あの頃は醤油、油、味噌も酒もすべて近所の酒屋から量り売りで買っていた。瓶入り、袋入りが売り出されるようになったのは、1960年代頃だったのでないだろうか。量り売りの調味料を近所の酒屋に買いに行くのも私の役目で、祖母が毎日飲む酒も、平手造酒と筆字で書かれた5合入りの大徳利を持って、私が買い行った。

f:id:hawaiiart:20190624033945j:plain

5合徳利


祖母は、当時唯一の暖房器であった練炭火鉢のそばで、スルメイカを焼きながら5合をきっちり飲んでいた。機嫌の良いの時は八丈島の歌を身振り手振りに合わせながら、歌っていた。だが、なぜかその歌の節すら思い出せない。祖母の酔い方は上出来のミステリー映画みたいに予測がつかず、機嫌の悪い時は酒を買いに行けだの、夕食など作らないなど、と無茶苦茶を言うので、私にはずっと怖い人だった。

祖母が大好きだったのは、三波春夫とプロレス中継(*1)で、力道山全盛期時代だったこともあって、祖母の熱中ぶりは大変なものだった。何があれほど彼女を狂わせたのか、血が騒ぐという表現がピッタリのハマりようだった。あの頃は、まだ多くの家にテレビがなかったので、プロレス中継となると近所の人は電気屋のショーウインドに飾られたテレビの前に集まって鑑賞という状態だった。あの黒山の人だかりの中に小柄な祖母もいて、声援を送りながら見ていたのだろう。電気屋のプロレス中継にはいつも騒然とした、暴力的なムードが漂っていて、私たち子供は危なくて近ずけなかった。何しろ、時々酒に酔って興奮した見物人同士でプロレスさながらの殴り合いが繰り広げられていたのだ。皆の血が騒いでいた時代だったのだろう。

子供のテレビ鑑賞は、もっぱら近所の駄菓子屋、通称「がっつき屋」でだった。5円出すと一人30分だけ座敷に上がってディズニーワールドやポパイなどのアメリカのTV番組を見ることができたのだ。あの頃は日本で子供向けに作られたTV番組など全然なかったので、アニメもホームドラマもすべてアメリカ製、「ビーバーちゃん」とか「パパは何でも知っている」などなど。
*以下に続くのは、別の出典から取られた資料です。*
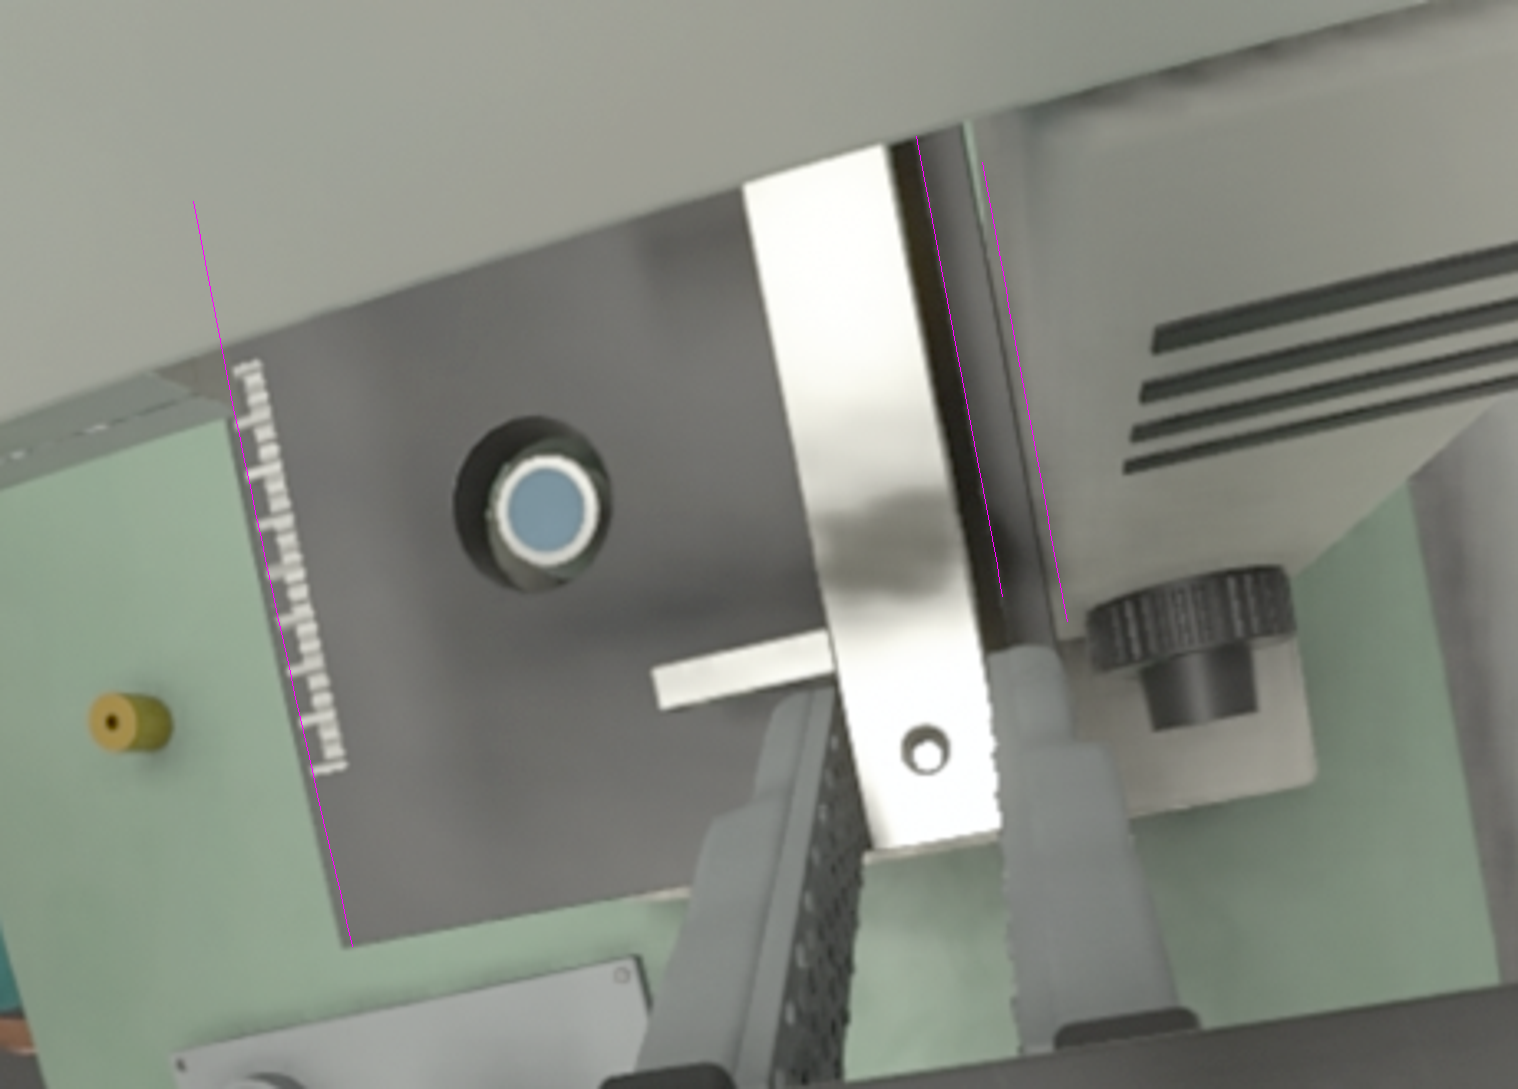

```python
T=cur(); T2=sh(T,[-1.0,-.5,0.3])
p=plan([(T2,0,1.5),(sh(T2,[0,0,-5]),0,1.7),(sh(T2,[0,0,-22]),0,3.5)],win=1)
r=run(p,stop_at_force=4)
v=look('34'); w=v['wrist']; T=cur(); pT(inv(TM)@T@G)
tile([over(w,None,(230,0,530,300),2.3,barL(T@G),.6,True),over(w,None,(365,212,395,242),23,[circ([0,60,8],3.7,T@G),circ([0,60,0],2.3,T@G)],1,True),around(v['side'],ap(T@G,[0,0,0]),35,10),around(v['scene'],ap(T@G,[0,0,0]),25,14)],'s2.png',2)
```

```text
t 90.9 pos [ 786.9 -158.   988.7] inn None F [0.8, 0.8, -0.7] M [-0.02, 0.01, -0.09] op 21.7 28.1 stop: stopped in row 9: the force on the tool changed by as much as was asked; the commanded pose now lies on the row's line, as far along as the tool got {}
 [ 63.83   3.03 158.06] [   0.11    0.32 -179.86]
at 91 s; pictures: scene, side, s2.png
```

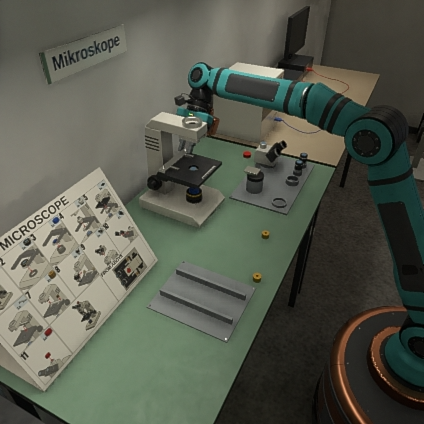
力道山が、白人金髪のブラッシー(*2)とかいうレスラーに空手チョップをお見舞いし、大人たちの血を騒がせていた頃、子供達はアメリカ製のアニメやホームドラマでうっとりと「文化的」生活に憧れ、洗脳を受けていたというのも皮肉なものだ。

余談になるが、「がっつき屋」は冬はおでんともんじゃ、夏はかき氷を出していたが、何しろ店を仕切るおばさんが怖かった。冬はもんじゃを食べるために集まる子供達の社交場でもあったが、グズグズ焼いて長居をしていると必ず怒鳴られた。おでんを買う時に誤って10円玉をおでん鍋に落としたことがあったが、「もう一度金持ってこい」と怒鳴られ仰天した。落とした10円は払ったことにならないのだ。憤慨したがおばさんの威圧的な声にクチュンとなって帰宅した。あのおでん鍋にはどれほどの10円玉が溜まっていただろうか。良い出汁になっていたに違いない。ともかくも、近所でも早々にテレビを買い込み、子供から金を取ってアニメを見せたビジネス力は大したものだと思う。

プロレス中継は、テレビの一般家庭への普及の大いに役だったマンモス番組だったと思う。当時の皇太子が一般人の女性と結婚(1959年)することになって、そのパレードを見るために一気にテレビが普及したというのが表向きのTV普及史だが、私はプロレス中継こそがテレビの普及に貢献したと思っている。

祖母への想いは複雑だが、私の生涯を支えてくれる映画との出会いを作ってくれたという大恩がある。その件については次回に書こうと思う。